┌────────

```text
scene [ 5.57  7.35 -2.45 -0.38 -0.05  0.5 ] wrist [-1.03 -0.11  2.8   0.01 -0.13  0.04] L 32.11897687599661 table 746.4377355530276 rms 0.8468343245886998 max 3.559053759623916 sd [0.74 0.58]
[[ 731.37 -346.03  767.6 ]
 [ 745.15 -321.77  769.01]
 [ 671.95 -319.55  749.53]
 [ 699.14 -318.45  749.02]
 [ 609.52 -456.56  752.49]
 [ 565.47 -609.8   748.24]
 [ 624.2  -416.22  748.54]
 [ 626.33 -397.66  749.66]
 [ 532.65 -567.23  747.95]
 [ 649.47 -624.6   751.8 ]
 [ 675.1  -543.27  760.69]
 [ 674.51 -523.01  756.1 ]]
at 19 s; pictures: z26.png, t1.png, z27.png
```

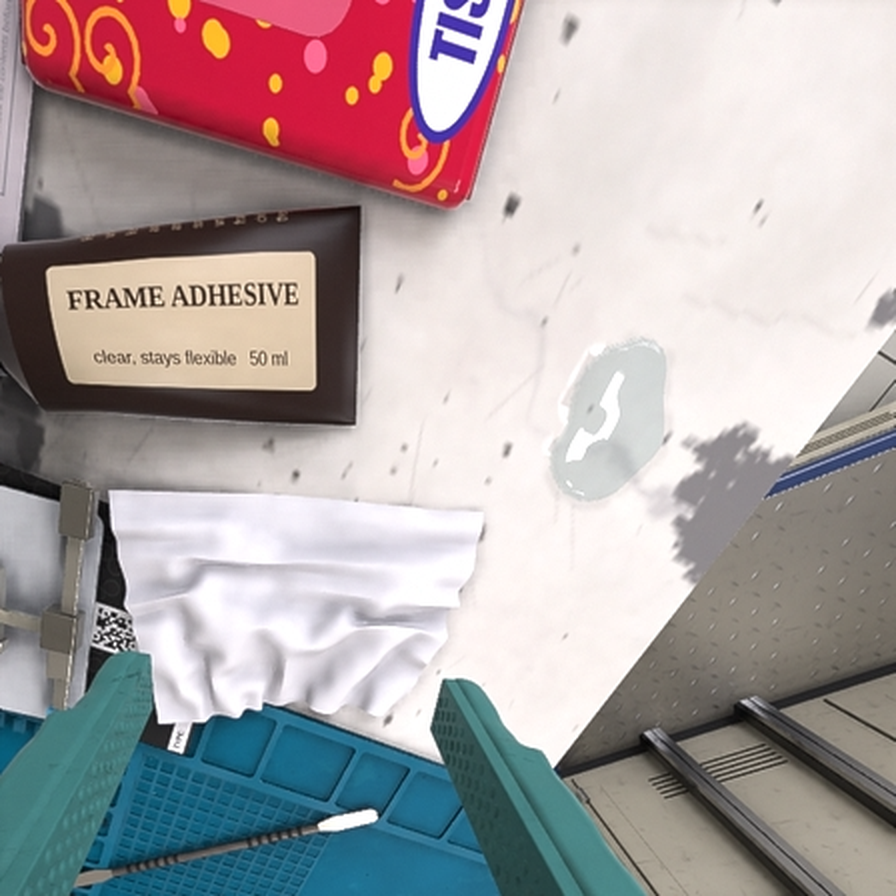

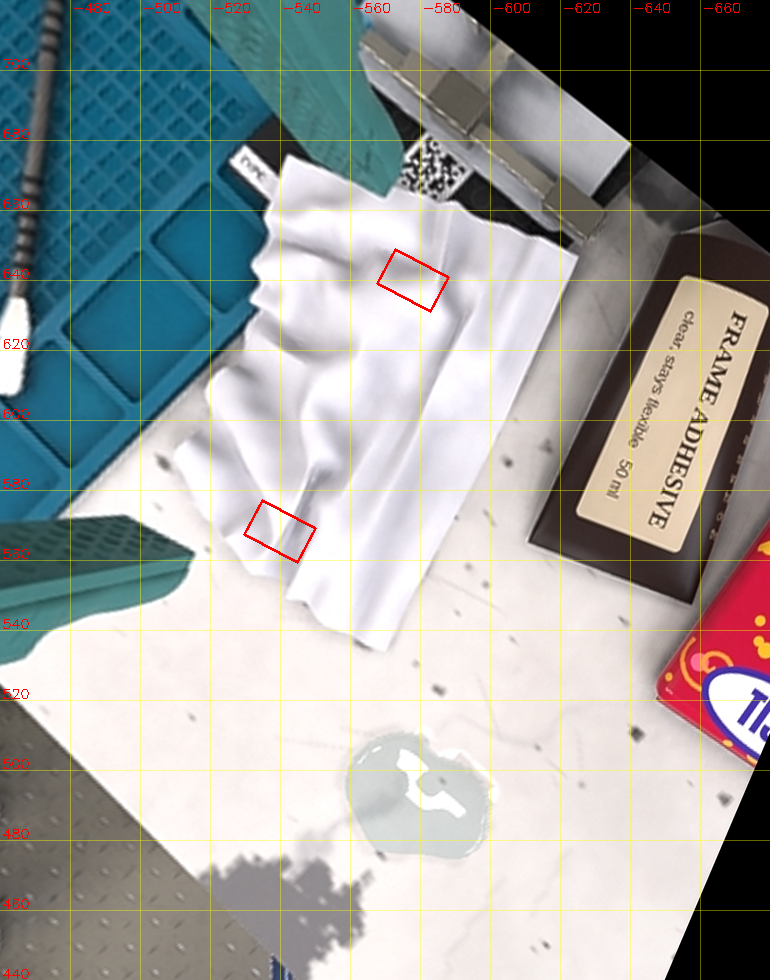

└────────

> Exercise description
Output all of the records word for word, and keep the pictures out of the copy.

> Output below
```text
scene [ 5.57  7.35 -2.45 -0.38 -0.05  0.5 ] wrist [-1.03 -0.11  2.8   0.01 -0.13  0.04] L 32.11897687599661 table 746.4377355530276 rms 0.8468343245886998 max 3.559053759623916 sd [0.74 0.58]
[[ 731.37 -346.03  767.6 ]
 [ 745.15 -321.77  769.01]
 [ 671.95 -319.55  749.53]
 [ 699.14 -318.45  749.02]
 [ 609.52 -456.56  752.49]
 [ 565.47 -609.8   748.24]
 [ 624.2  -416.22  748.54]
 [ 626.33 -397.66  749.66]
 [ 532.65 -567.23  747.95]
 [ 649.47 -624.6   751.8 ]
 [ 675.1  -543.27  760.69]
 [ 674.51 -523.01  756.1 ]]
at 19 s; pictures: z26.png, t1.png, z27.png
```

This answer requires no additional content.